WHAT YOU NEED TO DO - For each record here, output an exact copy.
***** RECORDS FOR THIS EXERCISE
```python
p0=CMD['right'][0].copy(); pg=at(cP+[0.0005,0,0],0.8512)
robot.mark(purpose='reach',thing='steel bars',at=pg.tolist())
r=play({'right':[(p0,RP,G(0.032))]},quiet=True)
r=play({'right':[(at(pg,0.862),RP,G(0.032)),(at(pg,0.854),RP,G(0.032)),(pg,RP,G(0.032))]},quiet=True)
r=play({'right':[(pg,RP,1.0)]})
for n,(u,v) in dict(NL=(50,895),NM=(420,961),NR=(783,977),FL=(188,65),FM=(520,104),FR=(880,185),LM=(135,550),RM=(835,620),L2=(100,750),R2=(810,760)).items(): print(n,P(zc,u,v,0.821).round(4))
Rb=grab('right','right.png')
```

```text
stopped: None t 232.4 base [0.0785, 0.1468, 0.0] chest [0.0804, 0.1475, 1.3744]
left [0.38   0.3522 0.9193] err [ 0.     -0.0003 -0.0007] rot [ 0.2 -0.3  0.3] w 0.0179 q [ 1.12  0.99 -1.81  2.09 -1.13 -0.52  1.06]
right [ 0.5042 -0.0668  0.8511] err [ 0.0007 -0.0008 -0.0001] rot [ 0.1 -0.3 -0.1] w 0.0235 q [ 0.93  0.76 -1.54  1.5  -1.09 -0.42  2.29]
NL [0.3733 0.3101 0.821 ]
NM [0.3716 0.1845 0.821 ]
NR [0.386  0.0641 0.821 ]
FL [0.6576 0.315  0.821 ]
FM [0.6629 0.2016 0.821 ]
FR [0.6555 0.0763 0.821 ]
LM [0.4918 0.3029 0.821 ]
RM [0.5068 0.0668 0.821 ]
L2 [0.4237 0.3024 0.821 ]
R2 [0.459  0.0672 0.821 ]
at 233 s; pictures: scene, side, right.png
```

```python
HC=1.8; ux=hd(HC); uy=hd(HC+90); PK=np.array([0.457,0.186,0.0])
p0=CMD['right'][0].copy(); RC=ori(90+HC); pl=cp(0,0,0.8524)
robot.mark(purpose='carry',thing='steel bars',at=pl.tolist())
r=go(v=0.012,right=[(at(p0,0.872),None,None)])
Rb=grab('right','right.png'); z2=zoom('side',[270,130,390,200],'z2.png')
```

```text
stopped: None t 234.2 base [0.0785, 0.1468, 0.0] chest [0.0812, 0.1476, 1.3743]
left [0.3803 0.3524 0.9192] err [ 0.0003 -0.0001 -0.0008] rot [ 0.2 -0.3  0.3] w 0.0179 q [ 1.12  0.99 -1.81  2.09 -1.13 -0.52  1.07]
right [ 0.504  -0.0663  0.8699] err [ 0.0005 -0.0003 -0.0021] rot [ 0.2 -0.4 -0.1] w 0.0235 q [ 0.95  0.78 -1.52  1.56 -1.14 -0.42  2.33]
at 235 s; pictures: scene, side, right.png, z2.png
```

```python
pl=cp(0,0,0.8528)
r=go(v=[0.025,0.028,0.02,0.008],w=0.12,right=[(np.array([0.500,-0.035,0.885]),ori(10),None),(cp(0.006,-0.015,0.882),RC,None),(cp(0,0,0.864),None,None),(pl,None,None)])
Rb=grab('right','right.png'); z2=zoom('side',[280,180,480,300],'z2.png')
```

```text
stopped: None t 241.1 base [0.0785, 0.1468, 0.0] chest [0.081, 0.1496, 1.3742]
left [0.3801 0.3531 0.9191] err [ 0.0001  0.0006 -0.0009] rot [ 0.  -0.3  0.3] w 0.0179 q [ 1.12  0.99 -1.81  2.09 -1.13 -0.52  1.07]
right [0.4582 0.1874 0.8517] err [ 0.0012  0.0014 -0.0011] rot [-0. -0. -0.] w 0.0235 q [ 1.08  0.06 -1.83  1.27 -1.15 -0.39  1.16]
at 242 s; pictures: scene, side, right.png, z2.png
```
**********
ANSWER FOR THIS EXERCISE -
```python
p0=CMD['right'][0].copy(); pg=at(cP+[0.0005,0,0],0.8512)
robot.mark(purpose='reach',thing='steel bars',at=pg.tolist())
r=play({'right':[(p0,RP,G(0.032))]},quiet=True)
r=play({'right':[(at(pg,0.862),RP,G(0.032)),(at(pg,0.854),RP,G(0.032)),(pg,RP,G(0.032))]},quiet=True)
r=play({'right':[(pg,RP,1.0)]})
for n,(u,v) in dict(NL=(50,895),NM=(420,961),NR=(783,977),FL=(188,65),FM=(520,104),FR=(880,185),LM=(135,550),RM=(835,620),L2=(100,750),R2=(810,760)).items(): print(n,P(zc,u,v,0.821).round(4))
Rb=grab('right','right.png')
```

```text
stopped: None t 232.4 base [0.0785, 0.1468, 0.0] chest [0.0804, 0.1475, 1.3744]
left [0.38   0.3522 0.9193] err [ 0.     -0.0003 -0.0007] rot [ 0.2 -0.3  0.3] w 0.0179 q [ 1.12  0.99 -1.81  2.09 -1.13 -0.52  1.06]
right [ 0.5042 -0.0668  0.8511] err [ 0.0007 -0.0008 -0.0001] rot [ 0.1 -0.3 -0.1] w 0.0235 q [ 0.93  0.76 -1.54  1.5  -1.09 -0.42  2.29]
NL [0.3733 0.3101 0.821 ]
NM [0.3716 0.1845 0.821 ]
NR [0.386  0.0641 0.821 ]
FL [0.6576 0.315  0.821 ]
FM [0.6629 0.2016 0.821 ]
FR [0.6555 0.0763 0.821 ]
LM [0.4918 0.3029 0.821 ]
RM [0.5068 0.0668 0.821 ]
L2 [0.4237 0.3024 0.821 ]
R2 [0.459  0.0672 0.821 ]
at 233 s; pictures: scene, side, right.png
```

```python
HC=1.8; ux=hd(HC); uy=hd(HC+90); PK=np.array([0.457,0.186,0.0])
p0=CMD['right'][0].copy(); RC=ori(90+HC); pl=cp(0,0,0.8524)
robot.mark(purpose='carry',thing='steel bars',at=pl.tolist())
r=go(v=0.012,right=[(at(p0,0.872),None,None)])
Rb=grab('right','right.png'); z2=zoom('side',[270,130,390,200],'z2.png')
```

```text
stopped: None t 234.2 base [0.0785, 0.1468, 0.0] chest [0.0812, 0.1476, 1.3743]
left [0.3803 0.3524 0.9192] err [ 0.0003 -0.0001 -0.0008] rot [ 0.2 -0.3  0.3] w 0.0179 q [ 1.12  0.99 -1.81  2.09 -1.13 -0.52  1.07]
right [ 0.504  -0.0663  0.8699] err [ 0.0005 -0.0003 -0.0021] rot [ 0.2 -0.4 -0.1] w 0.0235 q [ 0.95  0.78 -1.52  1.56 -1.14 -0.42  2.33]
at 235 s; pictures: scene, side, right.png, z2.png
```

```python
pl=cp(0,0,0.8528)
r=go(v=[0.025,0.028,0.02,0.008],w=0.12,right=[(np.array([0.500,-0.035,0.885]),ori(10),None),(cp(0.006,-0.015,0.882),RC,None),(cp(0,0,0.864),None,None),(pl,None,None)])
Rb=grab('right','right.png'); z2=zoom('side',[280,180,480,300],'z2.png')
```

```text
stopped: None t 241.1 base [0.0785, 0.1468, 0.0] chest [0.081, 0.1496, 1.3742]
left [0.3801 0.3531 0.9191] err [ 0.0001  0.0006 -0.0009] rot [ 0.  -0.3  0.3] w 0.0179 q [ 1.12  0.99 -1.81  2.09 -1.13 -0.52  1.07]
right [0.4582 0.1874 0.8517] err [ 0.0012  0.0014 -0.0011] rot [-0. -0. -0.] w 0.0235 q [ 1.08  0.06 -1.83  1.27 -1.15 -0.39  1.16]
at 242 s; pictures: scene, side, right.png, z2.png
```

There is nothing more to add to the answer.